Ao abrir a sessão, o presidente da Câmara dos Deputados, Eduardo Cunha, afirmou que a realização de comissões gerais para discutir temas de grande relevância social é essencial para os legisladores.

Cunha também reiterou o compromisso da Câmara em ajudar a construir um Brasil mais justo e igualitário. “A busca por maior justiça social no nosso País é causa que une todos nós. Sabemos que ela só será alcançada quando conseguirmos assegurar, a todos os brasileiros, igualdade de oportunidade e de acesso aos direitos de cidadania, sem distinção de cor, sexo ou classe social”, acrescentou o presidente.

Políticas públicas 

O autor do pedido de sessão, Damião Feliciano, destacou que os negros ainda são maioria nas periferias das grandes cidades e nos bolsões de miséria que existem pelo Brasil. “Para que o negro seja visto e aceito em qualquer ambiente, ainda temos um longo caminho a percorrer”, afirmou. O parlamentar cobrou políticas públicas abrangentes e eficazes para corrigir a distorção histórica, principalmente investimentos em educação e o combate ao racismo.

“O racismo existe, sim, no Brasil. É um problema que temos que enfrentar, combatendo o comportamento discriminatório e criando condições para que o negro possa se afirmar como cidadão, como um igual”, acrescentou Damião Feliciano.

O Ministro das Comunicações, André Figueiredo, também foi convidado para o debate, e falou em nome do PDT.

Como uma das ações recentes do ministério para diminuir as desigualdades sociais, Figueiredo citou a criação de um Plano Nacional de Outorgas para Radiodifusão (PNO) específico para comunidades tradicionais.

“Lançamos dois editais e a nossa previsão é conseguirmos, em cada um dos editais, ter 60 emissoras FM comunitárias que propiciem justamente a comunidades quilombolas, comunidades ribeirinhas, comunidades de assentamentos, um trabalho nessa perspectiva de, através da radiodifusão, abrir um espaço para contribuir com toda discussão, com toda divulgação, com toda manifestação cultural”, explicou o ministro.

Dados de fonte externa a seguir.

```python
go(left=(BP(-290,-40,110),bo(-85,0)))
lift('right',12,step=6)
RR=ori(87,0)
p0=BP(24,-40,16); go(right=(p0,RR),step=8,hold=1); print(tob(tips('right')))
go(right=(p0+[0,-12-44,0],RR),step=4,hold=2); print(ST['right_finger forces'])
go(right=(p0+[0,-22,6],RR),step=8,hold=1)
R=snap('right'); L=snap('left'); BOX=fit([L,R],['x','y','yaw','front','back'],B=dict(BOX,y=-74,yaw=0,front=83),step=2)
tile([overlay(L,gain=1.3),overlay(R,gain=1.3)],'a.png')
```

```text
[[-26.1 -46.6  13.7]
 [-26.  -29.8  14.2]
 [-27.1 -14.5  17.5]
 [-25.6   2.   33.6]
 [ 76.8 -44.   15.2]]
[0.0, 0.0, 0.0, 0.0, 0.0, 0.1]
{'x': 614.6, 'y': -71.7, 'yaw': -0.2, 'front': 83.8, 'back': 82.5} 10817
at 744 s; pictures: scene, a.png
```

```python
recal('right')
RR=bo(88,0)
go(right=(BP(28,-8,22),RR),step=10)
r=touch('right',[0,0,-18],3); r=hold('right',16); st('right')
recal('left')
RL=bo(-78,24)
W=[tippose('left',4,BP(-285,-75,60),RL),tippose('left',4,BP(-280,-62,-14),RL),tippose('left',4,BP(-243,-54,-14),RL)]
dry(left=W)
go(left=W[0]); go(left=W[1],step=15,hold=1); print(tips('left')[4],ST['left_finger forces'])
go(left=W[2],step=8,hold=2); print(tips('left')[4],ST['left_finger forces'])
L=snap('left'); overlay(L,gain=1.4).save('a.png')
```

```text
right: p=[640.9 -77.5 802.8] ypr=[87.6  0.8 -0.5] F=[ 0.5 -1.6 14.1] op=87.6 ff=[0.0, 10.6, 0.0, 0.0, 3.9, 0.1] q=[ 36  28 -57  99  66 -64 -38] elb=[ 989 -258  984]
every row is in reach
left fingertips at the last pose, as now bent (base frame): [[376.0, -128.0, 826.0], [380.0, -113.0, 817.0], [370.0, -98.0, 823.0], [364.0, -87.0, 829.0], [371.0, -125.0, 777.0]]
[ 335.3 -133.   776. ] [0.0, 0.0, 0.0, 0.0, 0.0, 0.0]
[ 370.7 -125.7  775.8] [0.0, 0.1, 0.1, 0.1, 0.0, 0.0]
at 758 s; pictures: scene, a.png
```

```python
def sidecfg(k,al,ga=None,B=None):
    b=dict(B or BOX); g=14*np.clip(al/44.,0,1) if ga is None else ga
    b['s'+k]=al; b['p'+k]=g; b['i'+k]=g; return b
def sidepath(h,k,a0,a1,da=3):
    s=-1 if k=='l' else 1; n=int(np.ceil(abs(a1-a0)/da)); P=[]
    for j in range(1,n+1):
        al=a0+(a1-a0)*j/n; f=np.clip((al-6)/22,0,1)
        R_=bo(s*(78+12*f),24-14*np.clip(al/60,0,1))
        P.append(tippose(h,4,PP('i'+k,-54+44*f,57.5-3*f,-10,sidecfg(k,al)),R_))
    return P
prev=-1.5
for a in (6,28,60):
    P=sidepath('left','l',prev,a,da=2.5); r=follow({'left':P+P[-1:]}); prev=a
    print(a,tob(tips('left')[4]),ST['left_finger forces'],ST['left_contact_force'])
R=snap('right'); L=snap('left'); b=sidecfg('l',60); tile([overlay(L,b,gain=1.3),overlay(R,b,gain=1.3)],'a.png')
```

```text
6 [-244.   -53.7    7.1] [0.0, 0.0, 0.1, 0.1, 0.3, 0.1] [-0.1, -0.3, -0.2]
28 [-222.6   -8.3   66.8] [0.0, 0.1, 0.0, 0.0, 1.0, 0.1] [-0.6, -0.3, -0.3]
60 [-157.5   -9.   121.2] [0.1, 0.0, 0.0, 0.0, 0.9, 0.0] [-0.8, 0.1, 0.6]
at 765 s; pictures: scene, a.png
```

Já o estudioso da questão racial Mário Lisboa Theodoro, apontou que o racismo causa vários problemas na sociedade brasileira, em especial a violência. “São quase 25 mil jovens negros mortos por ano neste país, assassinados, seja pelo tráfico, seja até pela polícia. A cada 25 minutos morre um jovem negro assassinado no Brasil. Isso é índice de país em guerra”, declarou.